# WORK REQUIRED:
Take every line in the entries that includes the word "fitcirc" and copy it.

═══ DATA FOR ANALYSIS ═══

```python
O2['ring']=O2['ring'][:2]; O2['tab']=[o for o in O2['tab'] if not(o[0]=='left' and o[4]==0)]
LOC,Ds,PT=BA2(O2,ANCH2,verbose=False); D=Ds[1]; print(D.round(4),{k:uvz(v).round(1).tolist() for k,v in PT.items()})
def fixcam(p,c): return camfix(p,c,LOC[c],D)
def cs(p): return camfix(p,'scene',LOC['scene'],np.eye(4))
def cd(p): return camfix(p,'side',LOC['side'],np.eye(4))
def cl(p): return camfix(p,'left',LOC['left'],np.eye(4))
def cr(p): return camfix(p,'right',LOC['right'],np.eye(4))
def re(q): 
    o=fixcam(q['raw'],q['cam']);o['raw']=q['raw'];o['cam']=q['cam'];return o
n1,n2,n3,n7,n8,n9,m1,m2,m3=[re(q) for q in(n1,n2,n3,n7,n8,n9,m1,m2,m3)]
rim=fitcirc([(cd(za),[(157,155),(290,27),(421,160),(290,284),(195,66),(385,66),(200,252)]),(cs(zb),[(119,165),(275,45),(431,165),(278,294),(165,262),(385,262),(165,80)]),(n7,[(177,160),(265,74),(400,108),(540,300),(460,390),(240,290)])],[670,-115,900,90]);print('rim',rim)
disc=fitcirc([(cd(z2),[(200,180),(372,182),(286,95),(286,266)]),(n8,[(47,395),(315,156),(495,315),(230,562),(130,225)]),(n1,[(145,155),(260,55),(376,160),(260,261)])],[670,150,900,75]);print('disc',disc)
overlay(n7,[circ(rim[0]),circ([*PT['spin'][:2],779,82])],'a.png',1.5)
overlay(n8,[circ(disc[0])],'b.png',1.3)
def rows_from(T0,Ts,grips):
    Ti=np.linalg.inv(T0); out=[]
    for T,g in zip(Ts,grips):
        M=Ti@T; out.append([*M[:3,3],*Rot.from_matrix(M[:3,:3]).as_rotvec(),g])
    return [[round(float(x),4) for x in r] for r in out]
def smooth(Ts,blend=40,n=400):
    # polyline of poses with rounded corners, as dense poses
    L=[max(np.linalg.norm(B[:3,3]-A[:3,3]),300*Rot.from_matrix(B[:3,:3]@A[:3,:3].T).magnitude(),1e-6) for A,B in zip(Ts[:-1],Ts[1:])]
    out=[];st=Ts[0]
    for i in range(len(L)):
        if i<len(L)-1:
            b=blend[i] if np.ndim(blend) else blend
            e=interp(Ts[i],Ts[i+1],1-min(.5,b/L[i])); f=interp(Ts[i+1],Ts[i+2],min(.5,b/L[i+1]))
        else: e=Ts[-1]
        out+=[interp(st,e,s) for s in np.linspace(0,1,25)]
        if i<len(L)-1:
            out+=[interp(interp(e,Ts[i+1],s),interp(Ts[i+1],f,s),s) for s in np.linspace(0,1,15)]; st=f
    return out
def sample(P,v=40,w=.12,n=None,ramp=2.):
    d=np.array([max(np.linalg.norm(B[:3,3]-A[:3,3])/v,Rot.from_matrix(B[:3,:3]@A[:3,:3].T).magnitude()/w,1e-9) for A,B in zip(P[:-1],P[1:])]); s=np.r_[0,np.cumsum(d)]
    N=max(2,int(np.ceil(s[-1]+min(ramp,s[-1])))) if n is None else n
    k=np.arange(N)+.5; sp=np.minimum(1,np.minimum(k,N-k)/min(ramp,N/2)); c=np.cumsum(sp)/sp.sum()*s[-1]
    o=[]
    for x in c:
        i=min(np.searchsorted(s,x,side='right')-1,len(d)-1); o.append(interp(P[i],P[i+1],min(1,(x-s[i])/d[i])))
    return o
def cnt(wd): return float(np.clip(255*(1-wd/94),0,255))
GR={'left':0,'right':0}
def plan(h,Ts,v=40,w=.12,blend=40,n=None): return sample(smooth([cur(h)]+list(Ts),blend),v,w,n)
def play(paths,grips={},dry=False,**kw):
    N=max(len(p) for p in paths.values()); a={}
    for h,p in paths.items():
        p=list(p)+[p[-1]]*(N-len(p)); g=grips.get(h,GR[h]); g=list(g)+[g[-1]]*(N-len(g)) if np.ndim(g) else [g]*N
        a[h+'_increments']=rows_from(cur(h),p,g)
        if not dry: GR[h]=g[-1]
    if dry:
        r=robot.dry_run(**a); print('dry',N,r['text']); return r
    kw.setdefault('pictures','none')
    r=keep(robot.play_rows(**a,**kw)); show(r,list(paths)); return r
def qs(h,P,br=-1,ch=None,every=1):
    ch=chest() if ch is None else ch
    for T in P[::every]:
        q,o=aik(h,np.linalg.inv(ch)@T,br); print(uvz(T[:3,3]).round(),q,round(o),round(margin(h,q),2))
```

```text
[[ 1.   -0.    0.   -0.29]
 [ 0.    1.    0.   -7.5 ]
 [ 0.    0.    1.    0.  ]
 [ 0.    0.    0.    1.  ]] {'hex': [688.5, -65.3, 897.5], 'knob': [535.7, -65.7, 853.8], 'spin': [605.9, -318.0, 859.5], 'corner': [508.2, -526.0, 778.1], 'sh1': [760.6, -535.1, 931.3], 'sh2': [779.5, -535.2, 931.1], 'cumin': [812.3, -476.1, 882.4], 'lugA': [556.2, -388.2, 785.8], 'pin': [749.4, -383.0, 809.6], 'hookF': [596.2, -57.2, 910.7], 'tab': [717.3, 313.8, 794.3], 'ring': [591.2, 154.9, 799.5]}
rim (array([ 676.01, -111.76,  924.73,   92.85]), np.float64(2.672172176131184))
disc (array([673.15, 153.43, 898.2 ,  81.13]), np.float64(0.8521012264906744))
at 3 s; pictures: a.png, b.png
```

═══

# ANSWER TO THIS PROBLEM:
rim=fitcirc([(cd(za),[(157,155),(290,27),(421,160),(290,284),(195,66),(385,66),(200,252)]),(cs(zb),[(119,165),(275,45),(431,165),(278,294),(165,262),(385,262),(165,80)]),(n7,[(177,160),(265,74),(400,108),(540,300),(460,390),(240,290)])],[670,-115,900,90]);print('rim',rim)
disc=fitcirc([(cd(z2),[(200,180),(372,182),(286,95),(286,266)]),(n8,[(47,395),(315,156),(495,315),(230,562),(130,225)]),(n1,[(145,155),(260,55),(376,160),(260,261)])],[670,150,900,75]);print('disc',disc)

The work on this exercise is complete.